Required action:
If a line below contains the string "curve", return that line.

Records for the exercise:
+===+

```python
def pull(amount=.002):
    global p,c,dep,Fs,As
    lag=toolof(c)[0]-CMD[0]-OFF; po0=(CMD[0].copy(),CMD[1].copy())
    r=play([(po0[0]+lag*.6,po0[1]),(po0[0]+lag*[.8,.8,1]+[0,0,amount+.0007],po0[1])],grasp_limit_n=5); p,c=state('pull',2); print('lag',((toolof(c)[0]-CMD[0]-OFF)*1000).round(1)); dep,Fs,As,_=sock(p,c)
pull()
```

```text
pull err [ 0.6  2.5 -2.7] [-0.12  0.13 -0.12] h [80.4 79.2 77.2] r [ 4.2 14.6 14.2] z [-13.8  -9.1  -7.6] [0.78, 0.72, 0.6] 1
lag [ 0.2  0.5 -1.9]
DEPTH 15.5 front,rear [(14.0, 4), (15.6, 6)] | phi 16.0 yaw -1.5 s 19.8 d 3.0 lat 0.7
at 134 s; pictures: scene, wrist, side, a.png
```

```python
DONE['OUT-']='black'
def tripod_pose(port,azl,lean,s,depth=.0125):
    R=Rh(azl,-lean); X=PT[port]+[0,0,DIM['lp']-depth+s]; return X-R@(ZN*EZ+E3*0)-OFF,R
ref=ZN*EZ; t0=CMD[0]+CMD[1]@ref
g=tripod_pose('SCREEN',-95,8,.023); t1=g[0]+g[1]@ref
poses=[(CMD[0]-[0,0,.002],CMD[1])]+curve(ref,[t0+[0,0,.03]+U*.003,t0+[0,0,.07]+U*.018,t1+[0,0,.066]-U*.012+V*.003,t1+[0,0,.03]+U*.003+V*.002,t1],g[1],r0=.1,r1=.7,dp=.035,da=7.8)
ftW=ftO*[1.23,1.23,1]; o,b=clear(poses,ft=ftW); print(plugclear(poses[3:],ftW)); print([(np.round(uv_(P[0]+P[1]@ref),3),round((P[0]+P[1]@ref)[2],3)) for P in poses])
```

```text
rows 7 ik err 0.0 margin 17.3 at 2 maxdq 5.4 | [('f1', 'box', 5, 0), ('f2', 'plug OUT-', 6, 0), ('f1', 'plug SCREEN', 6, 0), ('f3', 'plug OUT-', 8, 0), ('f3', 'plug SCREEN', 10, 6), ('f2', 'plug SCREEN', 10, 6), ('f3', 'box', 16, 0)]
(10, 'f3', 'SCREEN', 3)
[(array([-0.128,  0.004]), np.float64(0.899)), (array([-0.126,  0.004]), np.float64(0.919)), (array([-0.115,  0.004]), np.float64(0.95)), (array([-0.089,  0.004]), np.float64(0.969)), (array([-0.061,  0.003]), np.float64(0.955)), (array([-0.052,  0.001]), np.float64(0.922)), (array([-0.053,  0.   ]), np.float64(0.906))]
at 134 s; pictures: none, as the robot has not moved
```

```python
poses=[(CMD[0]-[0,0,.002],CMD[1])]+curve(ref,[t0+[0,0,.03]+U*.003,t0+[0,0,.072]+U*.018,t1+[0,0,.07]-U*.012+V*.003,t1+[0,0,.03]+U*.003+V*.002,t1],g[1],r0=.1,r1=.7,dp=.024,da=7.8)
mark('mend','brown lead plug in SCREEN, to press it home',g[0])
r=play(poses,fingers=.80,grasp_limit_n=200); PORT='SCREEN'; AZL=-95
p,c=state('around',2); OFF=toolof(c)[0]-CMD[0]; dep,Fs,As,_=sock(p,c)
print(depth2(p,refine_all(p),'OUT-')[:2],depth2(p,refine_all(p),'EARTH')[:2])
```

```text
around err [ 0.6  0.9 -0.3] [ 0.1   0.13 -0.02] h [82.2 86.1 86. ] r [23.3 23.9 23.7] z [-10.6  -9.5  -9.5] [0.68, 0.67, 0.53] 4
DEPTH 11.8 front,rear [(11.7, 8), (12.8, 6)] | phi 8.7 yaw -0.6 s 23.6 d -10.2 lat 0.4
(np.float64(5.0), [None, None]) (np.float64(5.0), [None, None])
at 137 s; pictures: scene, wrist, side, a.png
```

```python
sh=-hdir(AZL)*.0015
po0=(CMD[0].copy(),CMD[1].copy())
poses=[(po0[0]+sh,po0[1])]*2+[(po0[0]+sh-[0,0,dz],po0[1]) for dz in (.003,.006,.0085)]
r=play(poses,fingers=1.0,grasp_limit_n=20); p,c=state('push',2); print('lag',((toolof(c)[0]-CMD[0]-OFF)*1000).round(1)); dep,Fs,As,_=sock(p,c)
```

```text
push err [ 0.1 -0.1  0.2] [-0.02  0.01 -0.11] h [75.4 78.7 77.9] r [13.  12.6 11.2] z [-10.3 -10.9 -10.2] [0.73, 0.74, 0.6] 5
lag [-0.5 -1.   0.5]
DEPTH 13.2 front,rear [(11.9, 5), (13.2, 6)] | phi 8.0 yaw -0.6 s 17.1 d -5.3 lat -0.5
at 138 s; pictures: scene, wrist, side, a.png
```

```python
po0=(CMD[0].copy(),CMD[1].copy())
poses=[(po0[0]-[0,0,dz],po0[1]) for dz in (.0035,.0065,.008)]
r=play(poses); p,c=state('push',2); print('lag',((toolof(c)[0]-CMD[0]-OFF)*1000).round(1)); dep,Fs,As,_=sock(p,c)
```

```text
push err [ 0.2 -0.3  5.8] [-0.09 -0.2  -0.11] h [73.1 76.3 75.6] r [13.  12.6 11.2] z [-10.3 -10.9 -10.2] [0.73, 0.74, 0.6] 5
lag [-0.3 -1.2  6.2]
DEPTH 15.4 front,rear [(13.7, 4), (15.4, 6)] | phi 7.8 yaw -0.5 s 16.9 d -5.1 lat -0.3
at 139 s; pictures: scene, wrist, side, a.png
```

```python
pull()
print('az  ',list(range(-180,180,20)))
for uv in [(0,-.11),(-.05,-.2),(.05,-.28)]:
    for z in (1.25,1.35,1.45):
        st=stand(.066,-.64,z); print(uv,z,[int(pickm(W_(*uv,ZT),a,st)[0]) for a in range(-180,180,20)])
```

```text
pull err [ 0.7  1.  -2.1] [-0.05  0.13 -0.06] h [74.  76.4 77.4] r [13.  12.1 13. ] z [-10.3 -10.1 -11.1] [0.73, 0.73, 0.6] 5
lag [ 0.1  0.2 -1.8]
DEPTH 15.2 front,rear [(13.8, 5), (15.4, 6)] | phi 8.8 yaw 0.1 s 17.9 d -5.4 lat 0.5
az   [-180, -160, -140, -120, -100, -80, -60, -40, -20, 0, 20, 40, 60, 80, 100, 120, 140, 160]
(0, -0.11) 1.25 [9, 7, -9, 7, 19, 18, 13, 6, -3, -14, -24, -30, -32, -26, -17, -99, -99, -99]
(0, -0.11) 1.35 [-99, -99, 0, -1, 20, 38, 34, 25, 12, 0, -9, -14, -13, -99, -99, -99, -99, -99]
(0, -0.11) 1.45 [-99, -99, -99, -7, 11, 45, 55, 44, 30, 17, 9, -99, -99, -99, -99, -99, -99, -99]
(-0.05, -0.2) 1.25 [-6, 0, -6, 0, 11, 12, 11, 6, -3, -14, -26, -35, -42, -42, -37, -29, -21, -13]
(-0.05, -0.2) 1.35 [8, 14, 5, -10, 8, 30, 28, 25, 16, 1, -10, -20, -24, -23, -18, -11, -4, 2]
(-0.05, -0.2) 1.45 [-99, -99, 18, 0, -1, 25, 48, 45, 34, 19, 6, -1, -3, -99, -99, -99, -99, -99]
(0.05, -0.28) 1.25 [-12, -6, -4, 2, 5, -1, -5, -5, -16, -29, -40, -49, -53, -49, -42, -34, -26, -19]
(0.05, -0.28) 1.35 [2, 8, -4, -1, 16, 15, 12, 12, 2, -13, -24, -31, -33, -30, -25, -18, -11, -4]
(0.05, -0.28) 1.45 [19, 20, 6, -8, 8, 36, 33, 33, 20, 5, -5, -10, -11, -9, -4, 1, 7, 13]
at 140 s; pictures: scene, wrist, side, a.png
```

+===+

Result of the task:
poses=[(CMD[0]-[0,0,.002],CMD[1])]+curve(ref,[t0+[0,0,.03]+U*.003,t0+[0,0,.07]+U*.018,t1+[0,0,.066]-U*.012+V*.003,t1+[0,0,.03]+U*.003+V*.002,t1],g[1],r0=.1,r1=.7,dp=.035,da=7.8)
poses=[(CMD[0]-[0,0,.002],CMD[1])]+curve(ref,[t0+[0,0,.03]+U*.003,t0+[0,0,.072]+U*.018,t1+[0,0,.07]-U*.012+V*.003,t1+[0,0,.03]+U*.003+V*.002,t1],g[1],r0=.1,r1=.7,dp=.024,da=7.8)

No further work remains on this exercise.